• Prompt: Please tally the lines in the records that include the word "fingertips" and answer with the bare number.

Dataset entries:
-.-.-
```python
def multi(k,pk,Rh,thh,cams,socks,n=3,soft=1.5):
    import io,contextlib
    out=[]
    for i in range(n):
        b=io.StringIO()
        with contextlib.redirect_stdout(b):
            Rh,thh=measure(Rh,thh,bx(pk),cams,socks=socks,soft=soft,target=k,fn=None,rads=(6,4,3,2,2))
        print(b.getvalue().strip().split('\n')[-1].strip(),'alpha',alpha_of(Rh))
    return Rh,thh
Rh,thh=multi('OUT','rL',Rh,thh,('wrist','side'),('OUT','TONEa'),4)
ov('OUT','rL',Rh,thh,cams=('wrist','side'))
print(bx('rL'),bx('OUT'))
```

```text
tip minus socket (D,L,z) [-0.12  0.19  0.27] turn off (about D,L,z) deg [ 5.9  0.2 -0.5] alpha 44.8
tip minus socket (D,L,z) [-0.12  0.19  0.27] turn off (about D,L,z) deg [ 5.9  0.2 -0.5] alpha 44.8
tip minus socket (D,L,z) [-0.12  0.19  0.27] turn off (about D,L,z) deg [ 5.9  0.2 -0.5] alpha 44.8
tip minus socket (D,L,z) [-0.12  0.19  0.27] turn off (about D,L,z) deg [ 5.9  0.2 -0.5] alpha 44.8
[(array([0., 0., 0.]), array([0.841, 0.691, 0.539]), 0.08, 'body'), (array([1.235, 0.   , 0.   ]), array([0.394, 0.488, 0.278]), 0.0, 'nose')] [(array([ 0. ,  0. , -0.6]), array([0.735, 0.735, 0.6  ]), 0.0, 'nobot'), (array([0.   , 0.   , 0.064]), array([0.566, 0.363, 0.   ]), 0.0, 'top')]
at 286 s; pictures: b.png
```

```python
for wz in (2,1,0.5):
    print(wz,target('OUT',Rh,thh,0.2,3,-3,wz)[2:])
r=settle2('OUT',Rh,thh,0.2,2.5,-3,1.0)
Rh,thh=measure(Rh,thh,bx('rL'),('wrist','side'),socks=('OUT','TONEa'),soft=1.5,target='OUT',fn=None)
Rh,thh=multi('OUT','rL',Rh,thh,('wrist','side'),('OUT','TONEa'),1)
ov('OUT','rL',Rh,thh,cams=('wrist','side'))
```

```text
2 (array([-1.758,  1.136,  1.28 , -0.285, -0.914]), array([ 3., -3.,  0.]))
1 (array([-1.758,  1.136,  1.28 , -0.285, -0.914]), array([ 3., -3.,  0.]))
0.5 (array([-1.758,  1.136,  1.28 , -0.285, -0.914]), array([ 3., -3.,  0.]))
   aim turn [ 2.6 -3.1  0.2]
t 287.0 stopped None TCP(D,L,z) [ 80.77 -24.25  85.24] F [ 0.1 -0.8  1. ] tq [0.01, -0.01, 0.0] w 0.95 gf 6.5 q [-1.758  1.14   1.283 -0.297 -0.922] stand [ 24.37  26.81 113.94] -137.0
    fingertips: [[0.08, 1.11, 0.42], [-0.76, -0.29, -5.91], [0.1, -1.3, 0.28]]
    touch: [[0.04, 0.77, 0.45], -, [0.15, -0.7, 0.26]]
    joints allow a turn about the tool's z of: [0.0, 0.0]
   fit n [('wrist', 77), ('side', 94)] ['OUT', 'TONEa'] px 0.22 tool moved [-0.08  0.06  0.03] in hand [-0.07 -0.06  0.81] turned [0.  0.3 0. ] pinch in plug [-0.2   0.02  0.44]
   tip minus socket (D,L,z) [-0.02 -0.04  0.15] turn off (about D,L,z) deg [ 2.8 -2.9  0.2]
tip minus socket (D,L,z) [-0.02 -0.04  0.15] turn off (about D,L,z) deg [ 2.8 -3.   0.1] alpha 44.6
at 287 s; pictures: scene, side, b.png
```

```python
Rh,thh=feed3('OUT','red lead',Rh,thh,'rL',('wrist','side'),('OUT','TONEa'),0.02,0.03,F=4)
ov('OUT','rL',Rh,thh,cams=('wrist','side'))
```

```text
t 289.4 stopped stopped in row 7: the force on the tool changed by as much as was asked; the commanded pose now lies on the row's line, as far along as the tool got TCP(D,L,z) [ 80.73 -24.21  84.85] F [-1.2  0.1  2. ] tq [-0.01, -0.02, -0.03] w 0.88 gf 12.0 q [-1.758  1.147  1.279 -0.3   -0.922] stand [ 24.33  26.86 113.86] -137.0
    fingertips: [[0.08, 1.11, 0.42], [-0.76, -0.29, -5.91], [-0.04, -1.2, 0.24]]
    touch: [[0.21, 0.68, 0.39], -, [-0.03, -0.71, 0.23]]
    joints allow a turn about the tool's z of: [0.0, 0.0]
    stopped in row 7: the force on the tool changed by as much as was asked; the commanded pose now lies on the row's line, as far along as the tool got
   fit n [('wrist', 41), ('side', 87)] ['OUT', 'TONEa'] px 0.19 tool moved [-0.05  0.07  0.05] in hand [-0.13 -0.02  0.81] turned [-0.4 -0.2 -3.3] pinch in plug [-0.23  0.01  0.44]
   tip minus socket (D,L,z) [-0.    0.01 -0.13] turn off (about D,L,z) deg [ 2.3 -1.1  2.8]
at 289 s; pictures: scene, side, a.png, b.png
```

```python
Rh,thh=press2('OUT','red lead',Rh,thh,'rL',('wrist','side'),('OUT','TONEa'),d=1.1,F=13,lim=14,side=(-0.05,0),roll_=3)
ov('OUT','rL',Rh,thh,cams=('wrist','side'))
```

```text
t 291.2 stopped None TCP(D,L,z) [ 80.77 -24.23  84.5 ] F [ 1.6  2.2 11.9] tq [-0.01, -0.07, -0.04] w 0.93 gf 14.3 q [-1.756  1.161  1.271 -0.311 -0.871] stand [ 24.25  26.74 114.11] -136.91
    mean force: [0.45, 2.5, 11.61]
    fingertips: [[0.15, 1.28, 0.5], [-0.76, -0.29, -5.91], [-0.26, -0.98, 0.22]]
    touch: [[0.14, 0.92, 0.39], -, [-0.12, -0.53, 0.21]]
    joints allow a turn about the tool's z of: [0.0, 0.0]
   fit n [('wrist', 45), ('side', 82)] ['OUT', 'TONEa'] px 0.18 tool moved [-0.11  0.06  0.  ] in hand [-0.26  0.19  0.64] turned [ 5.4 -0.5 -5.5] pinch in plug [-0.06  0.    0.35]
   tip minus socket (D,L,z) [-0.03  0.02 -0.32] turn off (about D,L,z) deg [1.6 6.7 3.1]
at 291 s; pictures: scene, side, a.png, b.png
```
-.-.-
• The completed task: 3